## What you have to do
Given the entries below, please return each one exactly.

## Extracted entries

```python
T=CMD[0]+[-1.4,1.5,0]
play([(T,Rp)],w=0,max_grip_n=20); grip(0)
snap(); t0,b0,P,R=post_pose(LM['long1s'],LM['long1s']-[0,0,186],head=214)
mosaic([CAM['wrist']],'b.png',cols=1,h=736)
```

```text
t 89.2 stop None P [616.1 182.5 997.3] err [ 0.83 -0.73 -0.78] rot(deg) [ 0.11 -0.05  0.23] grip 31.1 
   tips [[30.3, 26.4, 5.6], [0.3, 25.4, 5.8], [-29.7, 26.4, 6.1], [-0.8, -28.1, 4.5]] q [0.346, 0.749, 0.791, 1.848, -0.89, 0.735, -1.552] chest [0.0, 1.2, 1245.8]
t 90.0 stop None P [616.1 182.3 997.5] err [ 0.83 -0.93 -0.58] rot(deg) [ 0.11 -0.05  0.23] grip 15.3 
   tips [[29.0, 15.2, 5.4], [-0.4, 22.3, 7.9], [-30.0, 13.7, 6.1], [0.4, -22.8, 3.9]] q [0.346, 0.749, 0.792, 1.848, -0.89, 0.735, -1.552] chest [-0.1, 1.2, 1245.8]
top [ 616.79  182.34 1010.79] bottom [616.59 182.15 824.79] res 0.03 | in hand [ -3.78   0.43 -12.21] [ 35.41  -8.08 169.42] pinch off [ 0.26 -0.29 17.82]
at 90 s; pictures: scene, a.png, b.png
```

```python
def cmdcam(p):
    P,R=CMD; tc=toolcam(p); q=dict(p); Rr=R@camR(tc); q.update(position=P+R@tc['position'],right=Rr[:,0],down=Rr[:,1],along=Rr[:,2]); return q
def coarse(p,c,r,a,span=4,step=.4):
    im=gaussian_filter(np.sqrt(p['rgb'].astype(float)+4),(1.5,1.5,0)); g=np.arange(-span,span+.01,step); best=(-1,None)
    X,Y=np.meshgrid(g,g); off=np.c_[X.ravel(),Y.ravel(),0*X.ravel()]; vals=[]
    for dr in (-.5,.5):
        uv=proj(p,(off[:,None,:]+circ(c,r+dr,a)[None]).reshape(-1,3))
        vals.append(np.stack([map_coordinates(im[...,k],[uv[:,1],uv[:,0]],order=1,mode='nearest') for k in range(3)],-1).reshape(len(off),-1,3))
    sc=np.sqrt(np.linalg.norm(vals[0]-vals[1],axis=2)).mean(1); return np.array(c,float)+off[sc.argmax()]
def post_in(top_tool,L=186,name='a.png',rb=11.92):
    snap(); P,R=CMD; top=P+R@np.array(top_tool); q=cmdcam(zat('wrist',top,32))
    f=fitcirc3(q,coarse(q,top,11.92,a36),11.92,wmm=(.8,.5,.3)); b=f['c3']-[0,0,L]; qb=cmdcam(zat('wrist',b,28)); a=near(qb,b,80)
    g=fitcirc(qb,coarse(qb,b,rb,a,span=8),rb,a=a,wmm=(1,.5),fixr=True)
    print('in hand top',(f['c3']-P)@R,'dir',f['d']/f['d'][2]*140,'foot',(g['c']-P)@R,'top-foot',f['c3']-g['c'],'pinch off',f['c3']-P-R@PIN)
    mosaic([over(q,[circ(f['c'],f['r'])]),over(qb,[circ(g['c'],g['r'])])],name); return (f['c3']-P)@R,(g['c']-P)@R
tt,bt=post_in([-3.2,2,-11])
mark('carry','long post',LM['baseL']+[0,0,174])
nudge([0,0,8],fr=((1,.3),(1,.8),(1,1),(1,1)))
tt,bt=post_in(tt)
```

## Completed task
```python
T=CMD[0]+[-1.4,1.5,0]
play([(T,Rp)],w=0,max_grip_n=20); grip(0)
snap(); t0,b0,P,R=post_pose(LM['long1s'],LM['long1s']-[0,0,186],head=214)
mosaic([CAM['wrist']],'b.png',cols=1,h=736)
```

```text
t 89.2 stop None P [616.1 182.5 997.3] err [ 0.83 -0.73 -0.78] rot(deg) [ 0.11 -0.05  0.23] grip 31.1 
   tips [[30.3, 26.4, 5.6], [0.3, 25.4, 5.8], [-29.7, 26.4, 6.1], [-0.8, -28.1, 4.5]] q [0.346, 0.749, 0.791, 1.848, -0.89, 0.735, -1.552] chest [0.0, 1.2, 1245.8]
t 90.0 stop None P [616.1 182.3 997.5] err [ 0.83 -0.93 -0.58] rot(deg) [ 0.11 -0.05  0.23] grip 15.3 
   tips [[29.0, 15.2, 5.4], [-0.4, 22.3, 7.9], [-30.0, 13.7, 6.1], [0.4, -22.8, 3.9]] q [0.346, 0.749, 0.792, 1.848, -0.89, 0.735, -1.552] chest [-0.1, 1.2, 1245.8]
top [ 616.79  182.34 1010.79] bottom [616.59 182.15 824.79] res 0.03 | in hand [ -3.78   0.43 -12.21] [ 35.41  -8.08 169.42] pinch off [ 0.26 -0.29 17.82]
at 90 s; pictures: scene, a.png, b.png
```

```python
def cmdcam(p):
    P,R=CMD; tc=toolcam(p); q=dict(p); Rr=R@camR(tc); q.update(position=P+R@tc['position'],right=Rr[:,0],down=Rr[:,1],along=Rr[:,2]); return q
def coarse(p,c,r,a,span=4,step=.4):
    im=gaussian_filter(np.sqrt(p['rgb'].astype(float)+4),(1.5,1.5,0)); g=np.arange(-span,span+.01,step); best=(-1,None)
    X,Y=np.meshgrid(g,g); off=np.c_[X.ravel(),Y.ravel(),0*X.ravel()]; vals=[]
    for dr in (-.5,.5):
        uv=proj(p,(off[:,None,:]+circ(c,r+dr,a)[None]).reshape(-1,3))
        vals.append(np.stack([map_coordinates(im[...,k],[uv[:,1],uv[:,0]],order=1,mode='nearest') for k in range(3)],-1).reshape(len(off),-1,3))
    sc=np.sqrt(np.linalg.norm(vals[0]-vals[1],axis=2)).mean(1); return np.array(c,float)+off[sc.argmax()]
def post_in(top_tool,L=186,name='a.png',rb=11.92):
    snap(); P,R=CMD; top=P+R@np.array(top_tool); q=cmdcam(zat('wrist',top,32))
    f=fitcirc3(q,coarse(q,top,11.92,a36),11.92,wmm=(.8,.5,.3)); b=f['c3']-[0,0,L]; qb=cmdcam(zat('wrist',b,28)); a=near(qb,b,80)
    g=fitcirc(qb,coarse(qb,b,rb,a,span=8),rb,a=a,wmm=(1,.5),fixr=True)
    print('in hand top',(f['c3']-P)@R,'dir',f['d']/f['d'][2]*140,'foot',(g['c']-P)@R,'top-foot',f['c3']-g['c'],'pinch off',f['c3']-P-R@PIN)
    mosaic([over(q,[circ(f['c'],f['r'])]),over(qb,[circ(g['c'],g['r'])])],name); return (f['c3']-P)@R,(g['c']-P)@R
tt,bt=post_in([-3.2,2,-11])
mark('carry','long post',LM['baseL']+[0,0,174])
nudge([0,0,8],fr=((1,.3),(1,.8),(1,1),(1,1)))
tt,bt=post_in(tt)
```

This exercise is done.